Is an iphone considered a digital camera?

Is an iphone considered a digital camera? - 1

It's a smartphone, but can perform as a digital camera. If you're asking in regards to going someplace where digital cameras aren't allowed, then the answer would be yes, it would be considered a digital camera and not allowed.

It has a digital camera as one of it's features, among many other features.

Yes, it has a digital image sensor and a lens

This is the age of confusion. The number sign is now a hashtag. Friends, you don't need to know. People like when someone dies. Bruce is now a she. Yes. A phone is a camera. It's the easier answer. As with everything else, it's becoming too hard to explain why not.

Any photographic apparatus which uses an electronic sensor and digital storage of images is, in technical terms, a digital camera.
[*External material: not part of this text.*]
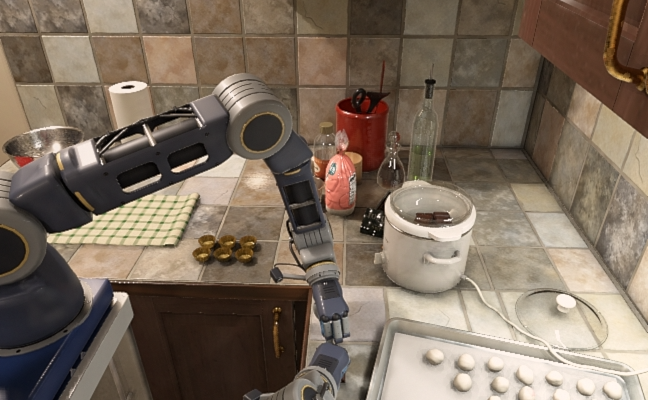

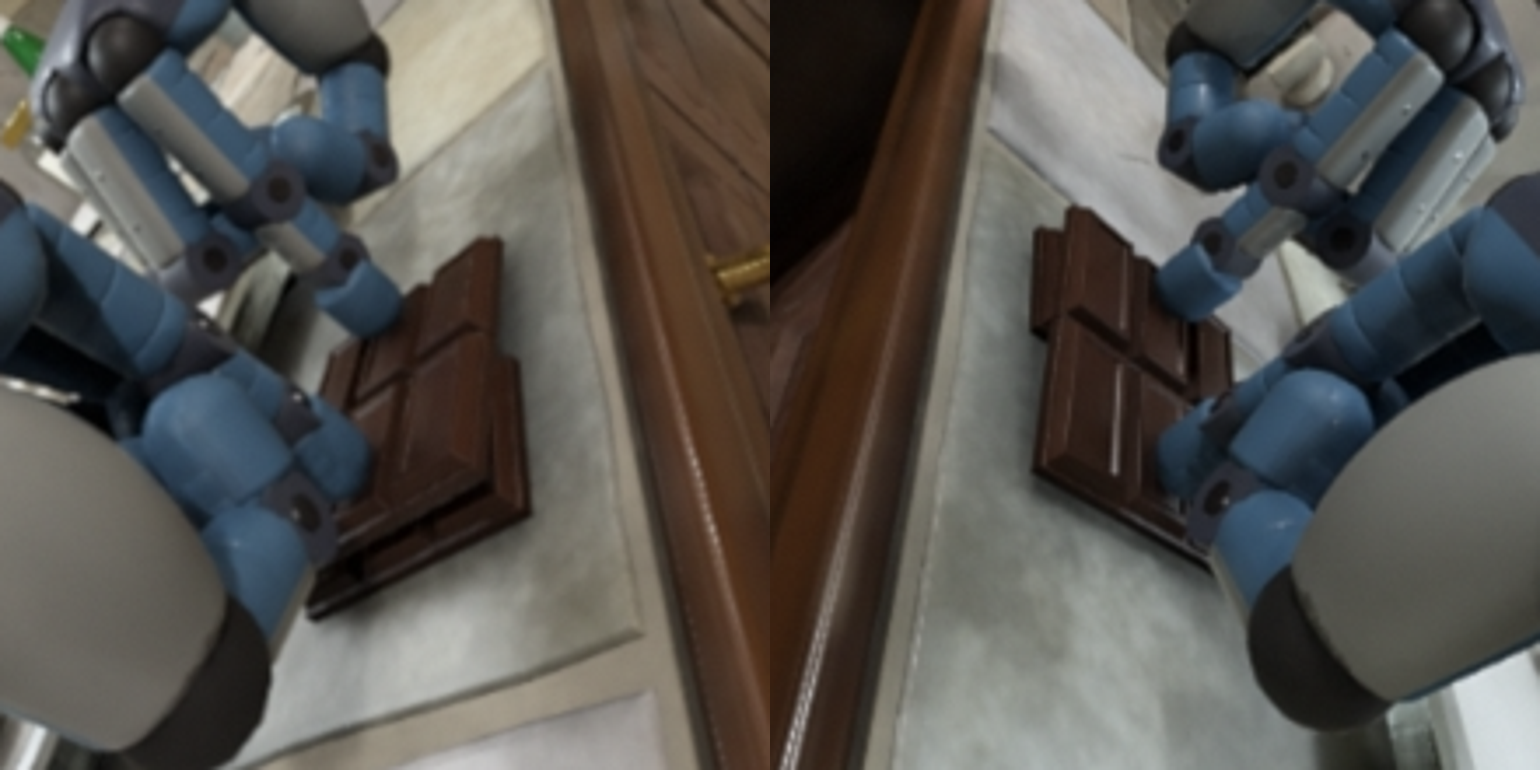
From that perspective, every smartphone contains a digital camera (as well as the many other "phone" functions").

But from the point of view of "serious photography", where control is required over functions such as shutter speed, ISO sensitivity, aperture, focal length (zoom), focus on particular subject, physically large sensor (not just lots of Mps), then no phone camera, and most ordinary compact "digital cameras", are not serious cameras, though many are capable of delivering good image files in favourable conditions.

If you are about to start a course in photography at college, and have been asked to have a digital camera at the ready, then ask the college for more specific details. The course will want certain controls available in your camera, so the instructor in the course should make clear exactly what he or she wants.
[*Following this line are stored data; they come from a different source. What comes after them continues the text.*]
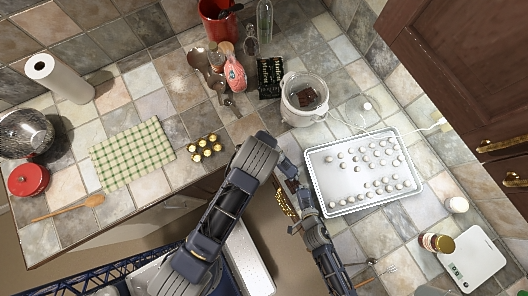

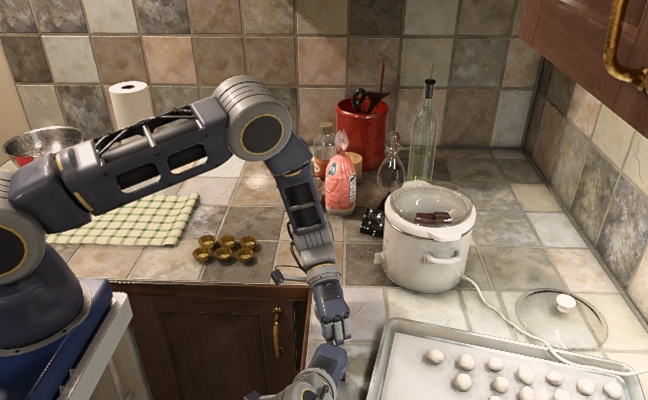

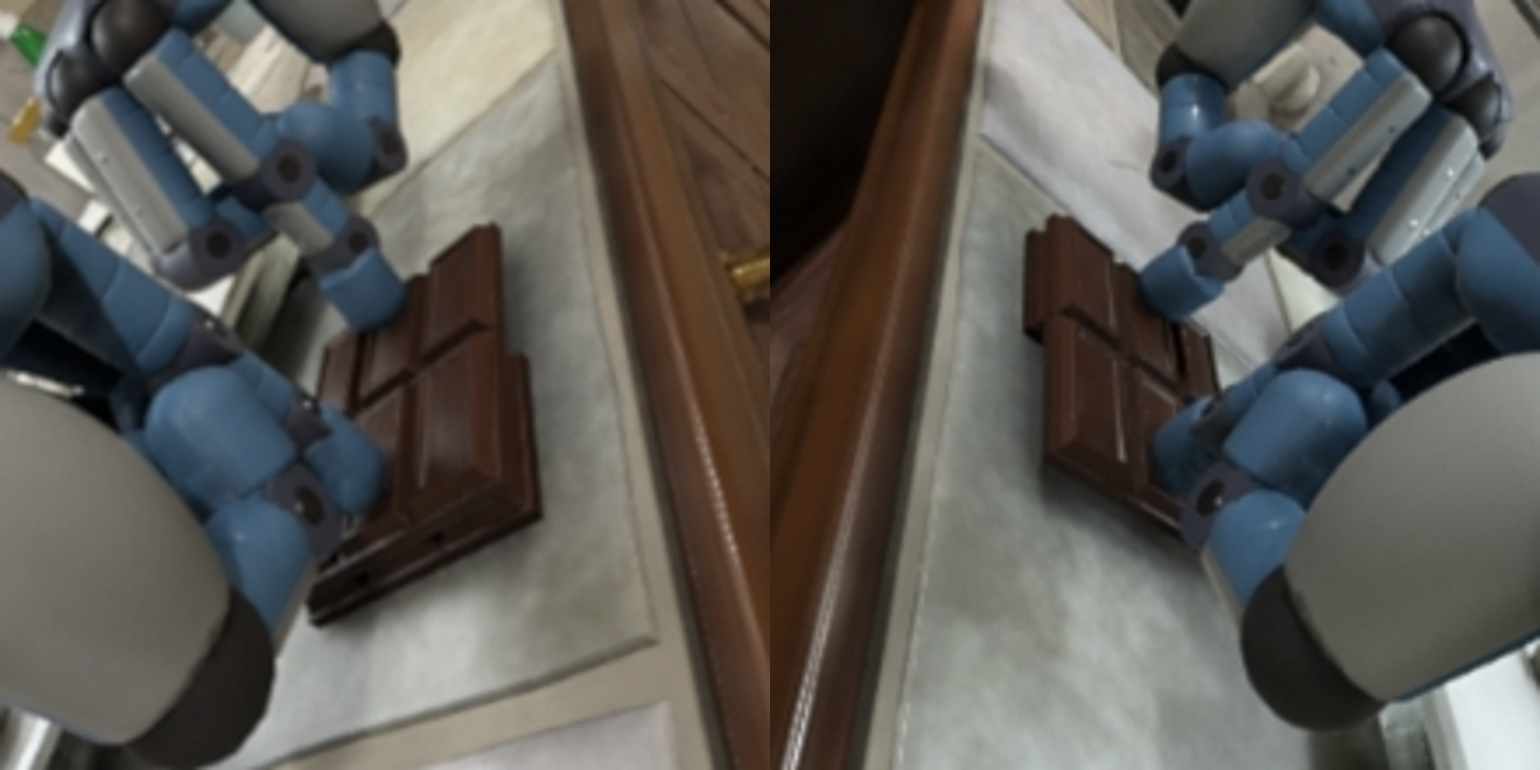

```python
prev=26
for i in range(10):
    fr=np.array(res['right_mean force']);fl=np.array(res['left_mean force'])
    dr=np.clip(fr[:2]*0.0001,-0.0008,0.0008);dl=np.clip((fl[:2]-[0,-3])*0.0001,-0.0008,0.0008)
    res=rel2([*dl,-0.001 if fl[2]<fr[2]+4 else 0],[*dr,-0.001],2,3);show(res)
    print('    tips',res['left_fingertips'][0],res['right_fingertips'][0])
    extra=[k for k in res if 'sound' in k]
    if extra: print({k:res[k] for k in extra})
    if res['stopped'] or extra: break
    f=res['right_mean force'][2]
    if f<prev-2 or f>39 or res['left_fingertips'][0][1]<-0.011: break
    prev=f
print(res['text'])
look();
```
In some respects. Unless this has changed since, when plugged into a Windows computer it would show up as such.

An iPhone - or any smartphone - has features. First and foremost, it is a phone… That happens to have a digital camera bolted on as a feature.

It is a smartphone with a digital camera function.

Cameras have photo or video recording as their primary function.

I'd say no. It really depends on what you want to shoot with it. These things are good for snaps and not much more - selfies and such that's about it. Serious photography - not.

I love these people that say smart phones are only good for snapshots and selfies. What a hoot. Go to Instagram and see the quality of work that is being done, and for whom. Sheesh, even the famous National Geographic has a great Instagram section.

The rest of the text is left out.